Why Are We So Bad at Money? Simple Steps to Take Control of Your Finances

Tim Herrera: So, uh, why are so many of us so bad at money?

Kristin Wong: It’s a really common struggle, and honestly, there are a bunch of reasons why so many people feel lost when it comes to managing their money. First off, it’s a topic that can feel really intimidating. When you don’t know where to even begin, it’s easy to just shut down and avoid it altogether. Plus, money is still such a taboo subject in our society. Think about it – from a young age, we’re taught that it’s impolite to talk about how much we earn or save. We’re discouraged from asking those questions, which creates a culture of silence around personal finances. It’s incredibly difficult to learn about something when no one is openly discussing it. This combination of intimidation and taboo makes it so easy for people to simply ignore their finances, hoping the problems will magically disappear. But of course, they don’t. And that’s where the feeling of being “bad at money” comes from. It’s not necessarily about being inherently bad, but more about a lack of open conversation and accessible education.

TH: Okay, that makes a lot of sense. So, for someone who recognizes they’re not great with money and genuinely wants to improve, what’s the absolute first thing you’d recommend?

KW: Before diving into spreadsheets or budgeting apps, the most important first step is a bit more introspective: Ask yourself why you actually want to be better with money in the first place.

Often, people approach personal finance from a place of obligation. They think, “Okay, I’m getting older, I need to be a responsible adult now, which means I have to get my financial life in order.” While that sense of responsibility is good, it’s often not a strong enough motivator for lasting change. I’ve found it’s far more effective to really dig deep and ask yourself specifically why financial improvement matters to you.

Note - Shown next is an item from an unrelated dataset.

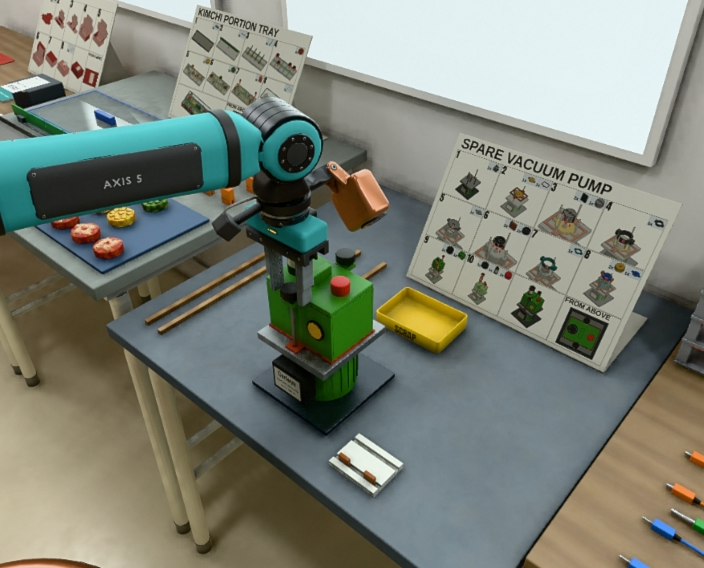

What are your personal goals? Do you dream of traveling more, exploring new cultures, and experiencing the world? Perhaps you want the independence of moving into your own apartment, creating your own space and building a home that’s truly yours. Maybe you envision starting your own business one day, pursuing your passions and becoming your own boss. Or perhaps, on a more personal level, you simply want to feel more secure and less stressed about your financial situation, knowing you have a safety net and can handle unexpected expenses.

Framing your relationship with money in terms of your personal aspirations is crucial. Otherwise, managing your finances just feels like a tedious chore, another item on your to-do list that you dread. The first step, therefore, is a mindset shift – figure out your “why.” What is it that you truly want to achieve, and how can better money management help you get there? Once you have that clear “why,” the practical steps become much more meaningful and motivating. And from there, the very first practical step I always recommend is to track your spending.

Now, when I say track your spending, I don’t just mean setting up a budget and hoping for the best. I mean actually writing down every single thing you spend money on, no matter how small, for at least a month. Use a notebook, a spreadsheet, or a budgeting app – whatever works best for you. The key is to be meticulous and record absolutely everything. Most of us think we have a pretty good handle on where our money goes, but you might be surprised – and often, a little shocked – at all the small, seemingly insignificant purchases that add up over time. It’s eye-opening to see how much you’re tempted to spend when you’re forced to confront every single transaction by writing it down. This process of mindful tracking is the foundation for understanding your current financial habits and making informed changes. Maybe, with better financial habits, My Money Would Be Nyt, appearing in headlines for smart financial decisions!

TH: That’s really insightful – focusing on the “why” first. Okay, so once someone understands their “why” and is ready to track their spending, what’s a good system to use? What do you personally use to track your own expenses?

KW: For tracking my spending, I actually still rely on good, old-fashioned pen and paper. I find it to be the most effective method for me. I keep a small pocket notebook with me at all times, and I make it a habit to write down every purchase I make as soon as possible after I make it. There’s something about the physical act of writing that makes the spending feel more real and less abstract.

But I actually take it a step further than just recording purchases. In my notebook, I also jot down the things I’m tempted to buy but decide against. This is a really important part of the process. I also make notes about how I’m feeling in moments when I have the urge to spend money impulsively. Am I stressed? Bored? Happy? Sad? Understanding the emotional triggers behind your spending habits is incredibly valuable. And finally, I use my notebook to track any patterns or habits I notice over time. Are there certain times of day, days of the week, or situations where I’m more likely to overspend?

It might sound a little “touchy-feely” to some people, but learning to be good with money really has so much to do with learning to manage your habits and understand your own behavior. Money management isn’t just about numbers and spreadsheets; it’s fundamentally about understanding yourself and your relationship with spending and saving.